This page is about the RC-522 mifare reader board.
This board can be found for a rather low price (about E3,-) on ebay, and usually comes packaged with a mifare 1k card and a mifare 1k key fob. It is 'arduino-compatible' in the sense that you interface with it through a SPI connection. It should be able to read all 'mifare' kind of RFID cards.
The problem with this board however, is that in its default configuration only seems to work reliably with the card/key-fob that it was packaged with. It doesn't to work with other mifare cards (e.g. OV-chipkaart).
This project is about modifying this board to make it actually work with other mifare cards.
My two main suspicions why this board doesn't quite work, are:
- some software problem, quite a few things can be modified in software (conductance of the driving transistors, sensitivity settings)
- some hardware problem, either using the wrong circuit between the chip and the antenna, or using sub-standard components in the circuit
I've played a lot already with the software settings, but can't seem to make a change that actually improves performance with the non-working mifare cards.
With respect to hardware, I ordered two of these boards, and one of them came with a poorly soldered capacitor (C8). This one actually worked with a mifare light card! Properly soldering the capacitor made it no longer work. It also gave me a chance to measure the capacitor value, it has a value about 220 pF.

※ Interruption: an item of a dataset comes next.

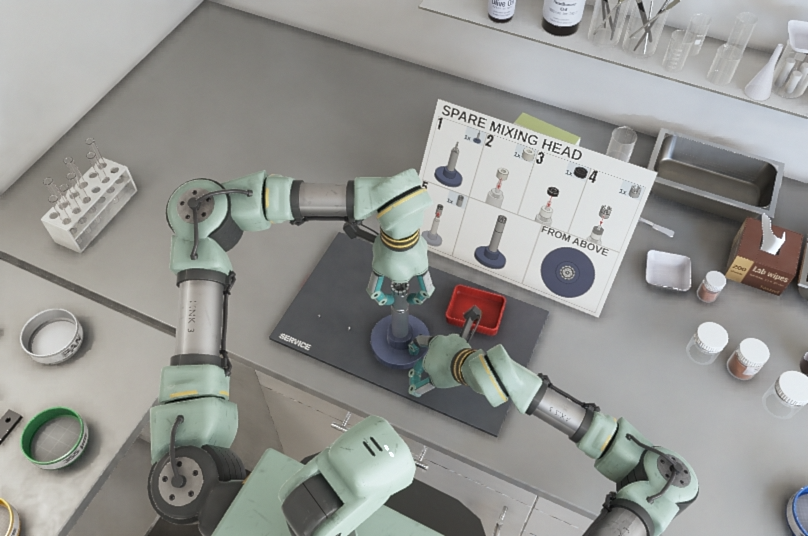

The image on the right shows the reverse engineered part of the circuit that sits between the RC522 chip and the reader/writer coil. The reader/writer coil itself consists of 4 turns, each about 40x35 mm, with an estimated total inductance of about 1 uH, it is center-tapped to the TVSS signal. Assuming the total coil length is 54 cm, copper thickness is 35 um, trace width is 0.8 mm, the resistance can be calculated to be about 0.33 ohm. I was able to measure C8/C9 (220 pF), somehow I couldn't get a capacitance reading of circuit parts C6/C7/C10/C11.
This schematic only vaguely resembles the example circuit in the datasheet. For example, I don't see any resistance in the resonance circuit to bring down the quality factor.
Resonance capacitance fix
TDLR, my most up-to-date fix is:
- replace C8 and C9 with a 100 pF capacitor
This enables reading of all cards I currently own, but seems to reduce the reading distance a bit for the card that came shipped with it. I can't really justify the 100 pF value. It's been determined empirically. With this value, the resonant circuit sees about the same capacitance (200 pF) as it saw in the not-properly-soldered-but-working situation (220 pF), only now more symmetrical.
Damping resistor fix
This has not been tested yet, only theoretically determined.
The fix is to replace C10/C11 with resistors, resulting in a _parallel_ damped resonant circuit. The theory is that we need some damping in the resonant circuit to widen its bandwidth. Probably C10/C11 don't actually do much (couldn't measure capacitance, so it's likely to be a rather small value compared to C8/C9, probably very much smaller than 100 pF), so we can safely replace these capacitors by resistors. The resistor value is chosen such the resonant circuit gets a Q of about 35, as recommended in the antenna design application note.
Given an L of 0.5 uH (for one half of the reader/writer coil), a C of 220 pF (C8/C9) and a desired Q of 35, the parallel resistance to be substituted in place of C10/C11 should be about 1700 ohm.